First, Iceland’s deCODE Genetics published a series of papers with a treasure trove of detailed genomic information about that island nation’s people. (Total population: 329,000.)
DeCODE, a wholly owned subsidiary of Amgen (NASDAQ: [[ticker:AMGN]]), captured the genetic details of nearly one third of them.
DeCODE sequenced the full genomes of 2,636, then used genomic sampling and sophisticated statistical estimates on 104,000 more. At first, it might be puzzling to think what the detailed genomes of 100,000-plus Icelanders—most of which weren’t even fully sequenced—can do to push precision (or, as some prefer to say, personalized) medicine forward.
It’s the largest group of people ever analyzed from a single population. Sure, Iceland is small and, compared to immigrant-rich nations like the U.S., very homogeneous. But results from the study, which we’ll get to in a moment, are already opening avenues of investigation into some diseases and giving confidence to drug researchers who want to map their work to underlying genetics.
“The Iceland study represents the tip of the iceberg (couldn’t resist this pun) in what I expect will be a major theme in the future in drug discovery,” Robert Plenge, a vice president at Merck Research Laboratories in Boston, wrote on his blog this weekend.
One paper that deCODE published last week implicates a gene called ABCA7 in Alzheimer’s disease. ABCA7 was previously suspected of being close to a gene that conferred Alzheimer’s risk, but the deCODE work pinpointed ABCA7 itself, as well as the specific mutation within it.
But as one geneticist notes, there’s a lot of biology to uncover, especially in a mysterious disease like Alzheimer’s, before a variation of a gene can truly be linked to sick people. “Just because a variant is correlated to a disease or trait, doesn’t mean it causes it,” says David Mittelman, chief scientific officer of Tute Genomics in Provo, UT. “We will also eventually want some biochemistry to support a causal relationship between variant and traits. You would need that before you jump into drug discovery.”
In another paper, deCODE described what it called human knockouts: people who are completely missing a gene that most of us have. There were more of these people—nearly 8 percent of the Icelandic population—than expected, and the 1,171 missing genes were a greater variety than expected, too. (As the New York Times noted last week, a 2012 study led by geneticist Daniel MacArthur only found 253 knocked-out genes.)
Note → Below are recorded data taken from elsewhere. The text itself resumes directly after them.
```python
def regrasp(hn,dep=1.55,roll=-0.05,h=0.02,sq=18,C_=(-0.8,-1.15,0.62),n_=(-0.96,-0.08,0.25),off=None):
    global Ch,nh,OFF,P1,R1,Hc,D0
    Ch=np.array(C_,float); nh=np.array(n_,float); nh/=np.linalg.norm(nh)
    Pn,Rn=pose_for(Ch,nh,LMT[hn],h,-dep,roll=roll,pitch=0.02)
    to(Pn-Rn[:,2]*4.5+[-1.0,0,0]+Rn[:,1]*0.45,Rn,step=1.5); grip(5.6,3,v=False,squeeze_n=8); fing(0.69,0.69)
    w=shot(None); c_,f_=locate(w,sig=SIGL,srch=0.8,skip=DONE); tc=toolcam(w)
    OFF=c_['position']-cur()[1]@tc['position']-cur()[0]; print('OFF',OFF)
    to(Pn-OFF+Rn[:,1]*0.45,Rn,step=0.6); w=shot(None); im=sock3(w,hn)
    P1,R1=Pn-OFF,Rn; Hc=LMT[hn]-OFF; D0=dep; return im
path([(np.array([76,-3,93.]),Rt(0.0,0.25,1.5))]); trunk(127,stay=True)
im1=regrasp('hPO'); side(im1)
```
Why is it important that a small group of Icelanders are walking around missing genes the way a few of us only have one kidney, or don’t have an appendix, or only nine fingers? For one thing, people in the drug business are keenly interested in who those people are, and what other health problems they might have.
I asked Michael Gilman, a biopharma veteran who, among other things, has overseen research for Biogen (NASDAQ: [[ticker:BIIB]]). He’s now running a startup, Padlock Therapeutics, which aims to block enzymes known as PAD2 and PAD4 that are implicated in autoimmune diseases.
When he heard about the deCODE knockout study, Gilman went right to the list of 1,171 knocked out genes. Sure enough, PAD2 and PAD4 were there. Three people were missing PAD2, and 10 were missing PAD4. The oldest person in each group was 68 and 90 years old, respectively. And among the 10 PAD4 knockouts, the earliest known death was a 75 year old. What that means, says Gilman, is people can live long lives without either of these enzymes. “We think we know the role PAD2 and PAD4 play in human disease, but we don’t know their normal function,” says Gilman. “Presumably it’s to do something healthy, but the fact is, they’re so poorly studied.”
Perhaps normal PAD enzymes are important to human health, and it’s possible these PAD-less Icelanders lived a long life of illness. “But they didn’t die as kids, and that’s reassuring to us,” Gilman says. “We’d love to go back and see what else is going on with these people.”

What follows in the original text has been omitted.